The judgement of getting exactly what we want

I am convinced that there are times God gives us exactly what we want, not because it is a good thing for us, but because he is giving us over to that thing as a judgement. There can be times we ask, push and go after things that God would keep us from. The thing may be an otherwise neutral thing that God, in his goodness, is keeping us from. It may be an ostensibly good thing that simply wouldn’t be good for us. It may be a bad thing, that would be bad for anyone, but we have decided it looks particularly good. Sometimes God gives us the desires of our heart so that we can see just how unappealing it is.

The Lord did this specifically to his people in Israel:

But my people did not listen to my voice;
Israel did not obey me.
So I gave them over to their stubborn hearts
to follow their own plans. – Psalm 81:11-12

But he appears to do this in the New Covenant too:

because they did not think it worthwhile to acknowledge God, God delivered them over to a corrupt mind so that they do what is not right. – Romans 1:28

You can read the rest of Romans 1 to see how God might give people over to different things. The very going after of these things, and then getting them, is itself a judgement upon them. That seems to be what Paul is referring to when he says they ‘received in their own persons the appropriate penalty of their error.’ The very things that they do, they very natural consequences of their choices, constitute a judgement of their own.
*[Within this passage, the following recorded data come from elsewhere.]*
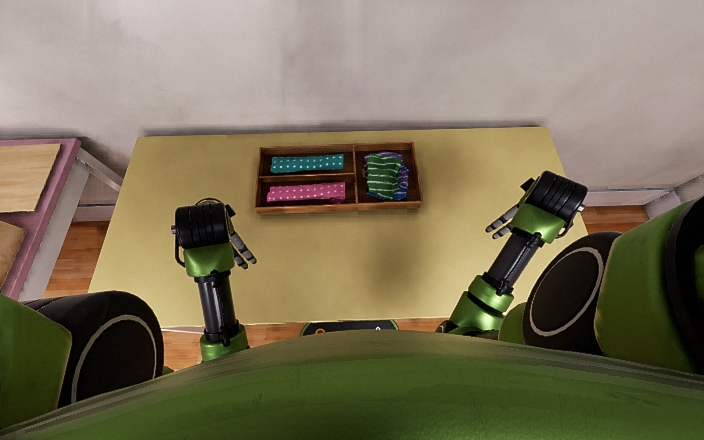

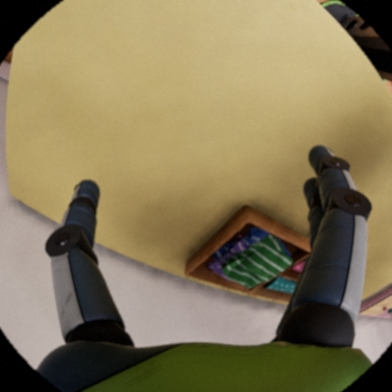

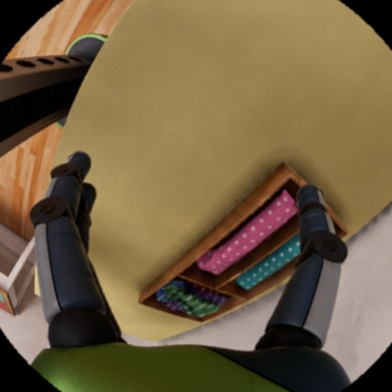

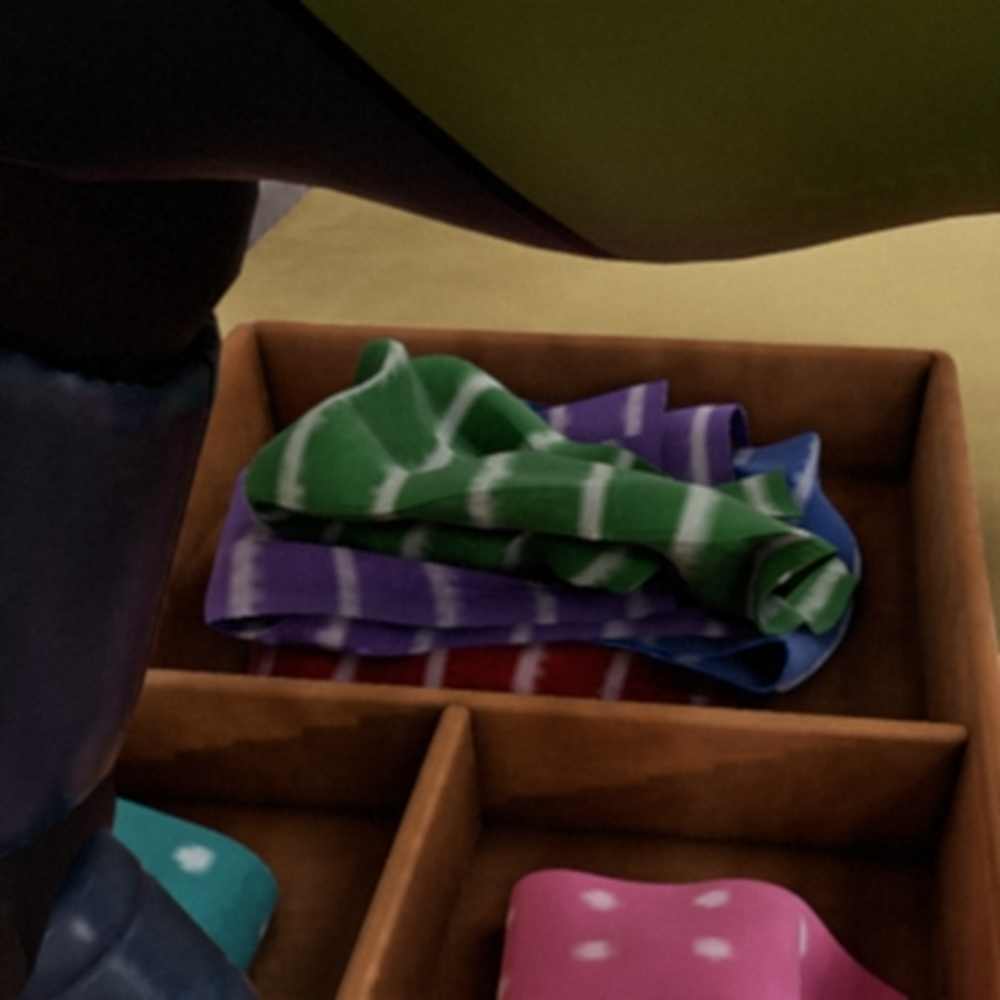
Of course, Psalm 81 and Romans 1 are both concerned with those going after sinful behaviours. They are, frankly, the sort of outward sinful behaviours that most Christians rightly understand to be a problem. Few of us who claim to love Jesus will be literally bowing down to Baals nor engaging in some of the more base aspects of Romans 1.

Where we are more likely to hit upon problems is less in the going after specific sinful behaviours – though I don’t pretend that we are immune from that – but rather that we will be driven by sinful desires and motives towards ostensibly good or neutral things for bad reasons. The Lord, in his goodness, may keep us from those things – knowing that they wouldn’t be good or helpful to us – but if we continue pushing and pursuing them, he may well simply give us over to them, grant us the very desire of our hearts, and leave us with all the unhappy consequences of pursuing what our good heavenly Father reckoned would do us no good at all.

One thing the Bible speaks about a lot, which may have a tendency to cause this, is money. There is absolutely nothing wrong with money. The Bible in many places presents wealth as a good gift from God. But if God has, for whatever reason, kept us from great wealth, we must trust that he is keeping us from it for our own good. Whether he knows what it would do to us in particular or he is aware that our particular character will not cope without seeing to amass more and more, God may be keeping us from it for our own good. But if we continue pursuing it and seeking it and chasing after it, God may eventually give us over to it altogether. We might not imagine becoming rich being much of a judgement, but stories abound of those tormented by the pursuit of money and the Bible gives us enough examples of how the spiritual lives of those with wealth were often derailed, it certainly isn’t the unmitigated blessing we often think it is.

Position and status is another way these things may come up. For many, they have a desire to be recognised as elders and pastors in the church. Again, for whatever reason, the Lord may keep people from the role knowing either how it will affect them or what it may do to them. But again, a desire to push and push for it may mean that the Lord eventually gives it to us. Though the one who aspires to be an elder desires a noble thing, the role itself is a perfectly good thing, but we may find when the Lord gives it to us that what we were pursuing, and the reasons we pursued it, do not live up to expectation. We may even find the role causes us such great grief and difficulties that we did not reckon with that it may prove to be a real problem to us in our walk with Jesus.

There are countless ways this might play out. Things that are otherwise good or neutral that we chase after and desire – that the Lord has been keeping us from for our own good – that he eventually gives to us. In the end, he may give them to us so that we realise the Lord was keeping us from the things for our good, not to ruin our fun. He isn’t saying the thing is bad, but that it perhaps is not good for us. He isn’t saying the thing should be avoided, but that we would walk better with the Lord Jesus and our good better served by not having the thing. When God gives us the thing we desire, it may prove to be a judgement in and of itself.

In the end, we should thank God when he doesn’t give us the desires of our heart or the thing that we prayed for. We should trust that he knows best. He knows what work for his kingdom we are best suited to and what blessings would be more a snare to our hearts than for our ultimate good. Let us give thanks for those things God keeps us from and let us pay attention, if and when we get them and they prove to be hard, that the thing itself may be a judgement upon us.